TD meets evidence-based criteria with 12 single case design studies.
According to the evidence-based studies, this intervention has been effective for preschoolers (3-5 years) to young adults (19-22 years) with ASD.
TD can be used effectively to address social, communication, behavior, joint attention, play, cognitive, school-readiness, academic, motor, and adaptive skills.
Fleury, V. P. (2013). Time delay (TD) fact sheet. Chapel Hill: The University of North Carolina, Frank Porter Graham Child Development Institute, The National Professional Development Center on Autism Spectrum Disorders.
Adapted from: Neitzel, J. (2009). Overview of time delay. Chapel Hill: The University of North Carolina, Frank Porter Graham Child Development Institute, The National Professional Development Center on Autism Spectrum Disorders.
Technology-Aided Instruction and Intervention Fact Sheet
Technology-aided instruction and intervention (TAII) are those in which technology is the central feature of an intervention that supports the goal or outcome for the student. Technology is defined as “any electronic item/equipment/application/or virtual network that is used intention- ally to increase/maintain, and/or improve daily living, work/productivity, and recreation/leisure capabilities of adolescents with autism spectrum disorders”(Odom, Thompson, et al., 2013). TAII incorporates a broad range of devices, such as speech-generating devices, smart phones, tablets, computed-assisted instructional programs, and virtual networks.

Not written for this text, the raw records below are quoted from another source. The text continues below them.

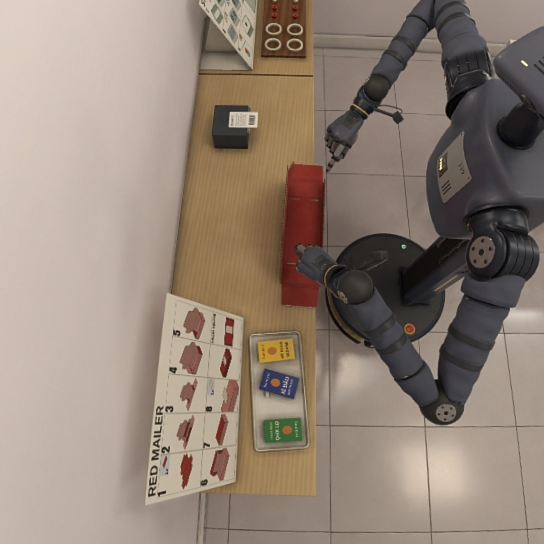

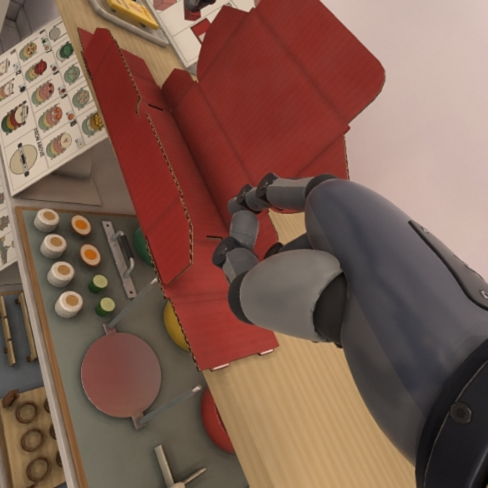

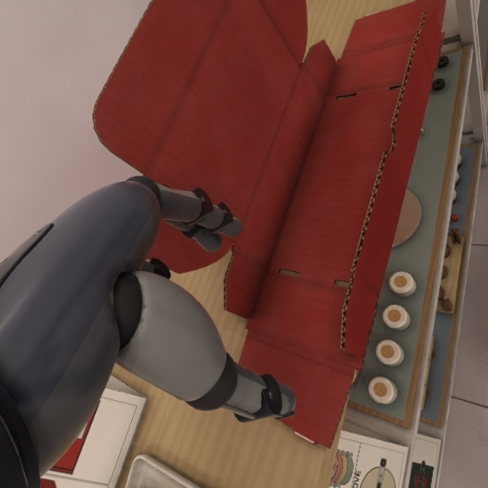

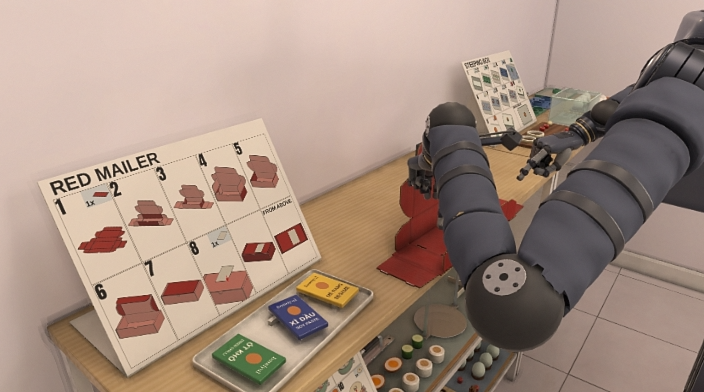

The common features of these interventions are the technology itself(as noted) and instructional procedures for learning to use the technology or supporting its use in appropriate contexts.
TAII meets evidence-based criteria with 9 group design and 11 single case design studies.
According to the evidence-based studies, this intervention has been effective for preschoolers (3-5 years) to young adults (19-22 years) with ASD.
TAII can be used effectively to address social, communication, behavior, joint attention, cognitive, school-readiness, academic, motor, adaptive, and vocational skills.
Odom, S. L. (2013). Technology-aided instruction and intervention (TAII) fact sheet. Chapel Hill: The University of North Carolina, Frank Porter Graham Child Development Institute, The National Professional Development Center on Autism Spectrum Disorders.